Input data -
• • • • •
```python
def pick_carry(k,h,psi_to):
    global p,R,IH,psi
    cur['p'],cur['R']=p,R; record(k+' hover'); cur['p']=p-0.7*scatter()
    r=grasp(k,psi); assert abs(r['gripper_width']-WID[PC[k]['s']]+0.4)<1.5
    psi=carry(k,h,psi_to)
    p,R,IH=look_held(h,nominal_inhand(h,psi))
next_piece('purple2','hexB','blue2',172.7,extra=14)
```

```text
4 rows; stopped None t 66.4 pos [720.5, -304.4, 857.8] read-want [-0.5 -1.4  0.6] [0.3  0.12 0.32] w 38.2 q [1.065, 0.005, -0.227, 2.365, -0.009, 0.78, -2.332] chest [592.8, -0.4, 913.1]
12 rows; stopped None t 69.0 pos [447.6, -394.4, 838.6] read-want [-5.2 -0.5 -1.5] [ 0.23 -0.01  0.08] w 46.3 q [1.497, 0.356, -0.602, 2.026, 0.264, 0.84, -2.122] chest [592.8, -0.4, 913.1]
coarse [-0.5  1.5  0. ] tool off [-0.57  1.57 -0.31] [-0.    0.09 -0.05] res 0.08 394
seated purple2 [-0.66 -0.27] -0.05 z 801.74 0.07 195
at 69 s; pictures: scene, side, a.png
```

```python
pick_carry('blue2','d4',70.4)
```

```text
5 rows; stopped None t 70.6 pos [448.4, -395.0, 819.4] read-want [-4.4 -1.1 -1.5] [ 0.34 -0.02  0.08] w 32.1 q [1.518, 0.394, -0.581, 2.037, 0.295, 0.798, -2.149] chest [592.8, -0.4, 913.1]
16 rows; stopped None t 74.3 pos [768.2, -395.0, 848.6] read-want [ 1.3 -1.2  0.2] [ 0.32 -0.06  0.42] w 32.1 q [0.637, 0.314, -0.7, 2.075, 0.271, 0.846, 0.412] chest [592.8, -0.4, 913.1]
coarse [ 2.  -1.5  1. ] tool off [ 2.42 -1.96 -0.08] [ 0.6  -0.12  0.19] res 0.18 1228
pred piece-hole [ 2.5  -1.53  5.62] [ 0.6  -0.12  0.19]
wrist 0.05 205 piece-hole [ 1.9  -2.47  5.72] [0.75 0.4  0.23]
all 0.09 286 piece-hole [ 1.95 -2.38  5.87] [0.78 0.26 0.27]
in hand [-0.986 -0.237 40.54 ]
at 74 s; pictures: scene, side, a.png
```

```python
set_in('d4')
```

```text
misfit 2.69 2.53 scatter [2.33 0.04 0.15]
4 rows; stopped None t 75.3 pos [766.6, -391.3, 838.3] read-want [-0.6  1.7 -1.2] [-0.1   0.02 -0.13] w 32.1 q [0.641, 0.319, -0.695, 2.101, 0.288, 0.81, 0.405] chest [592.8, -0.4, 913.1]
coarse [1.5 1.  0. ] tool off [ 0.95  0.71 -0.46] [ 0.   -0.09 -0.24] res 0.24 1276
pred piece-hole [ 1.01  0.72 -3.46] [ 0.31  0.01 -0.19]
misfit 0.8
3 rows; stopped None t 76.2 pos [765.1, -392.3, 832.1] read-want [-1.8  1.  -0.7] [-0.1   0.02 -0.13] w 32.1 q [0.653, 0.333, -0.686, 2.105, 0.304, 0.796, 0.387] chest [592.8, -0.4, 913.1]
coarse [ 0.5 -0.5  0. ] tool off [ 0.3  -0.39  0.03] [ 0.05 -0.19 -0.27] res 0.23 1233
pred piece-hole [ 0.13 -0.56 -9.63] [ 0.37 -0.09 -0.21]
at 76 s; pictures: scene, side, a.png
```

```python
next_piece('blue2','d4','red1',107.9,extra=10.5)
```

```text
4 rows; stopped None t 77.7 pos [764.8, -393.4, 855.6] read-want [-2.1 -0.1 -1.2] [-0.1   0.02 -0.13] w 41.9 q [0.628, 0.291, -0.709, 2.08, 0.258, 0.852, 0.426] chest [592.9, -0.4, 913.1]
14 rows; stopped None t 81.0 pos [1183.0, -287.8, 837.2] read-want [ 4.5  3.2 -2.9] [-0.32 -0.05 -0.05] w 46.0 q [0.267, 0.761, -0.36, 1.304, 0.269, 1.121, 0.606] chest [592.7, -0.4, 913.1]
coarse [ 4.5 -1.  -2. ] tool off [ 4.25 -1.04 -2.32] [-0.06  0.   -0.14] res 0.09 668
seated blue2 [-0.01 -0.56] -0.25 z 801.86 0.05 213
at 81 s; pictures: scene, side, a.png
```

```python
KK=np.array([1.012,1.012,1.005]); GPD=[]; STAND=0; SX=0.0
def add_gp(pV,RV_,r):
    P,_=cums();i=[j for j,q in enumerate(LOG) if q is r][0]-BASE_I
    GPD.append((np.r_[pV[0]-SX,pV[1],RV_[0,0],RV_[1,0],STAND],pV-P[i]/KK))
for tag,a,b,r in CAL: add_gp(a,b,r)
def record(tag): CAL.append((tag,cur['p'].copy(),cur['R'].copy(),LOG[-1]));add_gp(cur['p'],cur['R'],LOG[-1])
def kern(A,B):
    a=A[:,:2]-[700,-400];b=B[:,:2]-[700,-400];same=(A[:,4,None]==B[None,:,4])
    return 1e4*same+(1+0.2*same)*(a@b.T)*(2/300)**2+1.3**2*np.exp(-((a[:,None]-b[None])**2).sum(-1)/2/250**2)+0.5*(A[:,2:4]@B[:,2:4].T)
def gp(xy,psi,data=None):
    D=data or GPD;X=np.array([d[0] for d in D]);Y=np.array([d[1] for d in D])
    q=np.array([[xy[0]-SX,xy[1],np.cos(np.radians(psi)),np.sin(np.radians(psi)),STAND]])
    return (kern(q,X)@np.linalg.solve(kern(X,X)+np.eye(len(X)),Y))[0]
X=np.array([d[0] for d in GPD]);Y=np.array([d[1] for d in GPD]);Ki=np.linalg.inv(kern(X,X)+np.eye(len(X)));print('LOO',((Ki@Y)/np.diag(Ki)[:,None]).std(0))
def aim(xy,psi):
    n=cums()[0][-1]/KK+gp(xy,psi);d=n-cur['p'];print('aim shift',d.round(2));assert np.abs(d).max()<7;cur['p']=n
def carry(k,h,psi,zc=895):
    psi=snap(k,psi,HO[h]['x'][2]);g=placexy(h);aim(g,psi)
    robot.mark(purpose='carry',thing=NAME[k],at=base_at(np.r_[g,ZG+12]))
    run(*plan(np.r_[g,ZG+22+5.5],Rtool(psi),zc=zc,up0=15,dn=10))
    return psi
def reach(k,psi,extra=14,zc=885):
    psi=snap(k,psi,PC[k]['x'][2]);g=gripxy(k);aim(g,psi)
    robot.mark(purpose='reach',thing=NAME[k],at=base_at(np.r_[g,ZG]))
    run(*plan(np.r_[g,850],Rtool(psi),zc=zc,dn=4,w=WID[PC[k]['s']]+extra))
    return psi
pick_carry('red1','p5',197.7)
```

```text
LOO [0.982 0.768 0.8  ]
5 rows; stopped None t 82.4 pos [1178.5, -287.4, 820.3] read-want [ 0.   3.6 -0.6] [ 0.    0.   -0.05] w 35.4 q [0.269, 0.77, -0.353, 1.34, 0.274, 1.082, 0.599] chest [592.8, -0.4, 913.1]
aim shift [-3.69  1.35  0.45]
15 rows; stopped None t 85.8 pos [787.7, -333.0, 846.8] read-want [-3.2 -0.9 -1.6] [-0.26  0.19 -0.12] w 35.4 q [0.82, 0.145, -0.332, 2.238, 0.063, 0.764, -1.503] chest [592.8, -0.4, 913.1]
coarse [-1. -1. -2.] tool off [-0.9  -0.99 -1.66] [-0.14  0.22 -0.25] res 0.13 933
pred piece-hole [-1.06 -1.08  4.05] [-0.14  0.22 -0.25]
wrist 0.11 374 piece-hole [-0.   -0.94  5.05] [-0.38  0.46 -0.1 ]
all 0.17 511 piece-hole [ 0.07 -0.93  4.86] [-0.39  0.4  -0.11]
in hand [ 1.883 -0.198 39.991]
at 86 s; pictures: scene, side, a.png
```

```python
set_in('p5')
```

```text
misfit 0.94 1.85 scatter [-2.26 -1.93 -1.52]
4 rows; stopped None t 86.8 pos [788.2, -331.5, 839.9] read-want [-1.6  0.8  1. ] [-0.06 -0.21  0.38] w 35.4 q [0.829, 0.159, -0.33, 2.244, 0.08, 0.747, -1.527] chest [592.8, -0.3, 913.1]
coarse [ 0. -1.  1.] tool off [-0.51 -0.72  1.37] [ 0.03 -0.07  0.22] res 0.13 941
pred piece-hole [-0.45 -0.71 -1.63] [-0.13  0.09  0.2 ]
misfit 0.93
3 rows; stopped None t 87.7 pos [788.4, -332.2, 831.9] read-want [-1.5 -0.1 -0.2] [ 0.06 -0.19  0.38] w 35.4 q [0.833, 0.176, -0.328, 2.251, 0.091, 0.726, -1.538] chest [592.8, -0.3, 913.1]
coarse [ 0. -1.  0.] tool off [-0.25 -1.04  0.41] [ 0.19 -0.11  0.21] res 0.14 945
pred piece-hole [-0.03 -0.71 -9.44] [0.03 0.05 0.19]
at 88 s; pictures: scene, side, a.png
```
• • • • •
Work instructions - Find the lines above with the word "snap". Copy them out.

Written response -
    psi=snap(k,psi,HO[h]['x'][2]);g=placexy(h);aim(g,psi)
    psi=snap(k,psi,PC[k]['x'][2]);g=gripxy(k);aim(g,psi)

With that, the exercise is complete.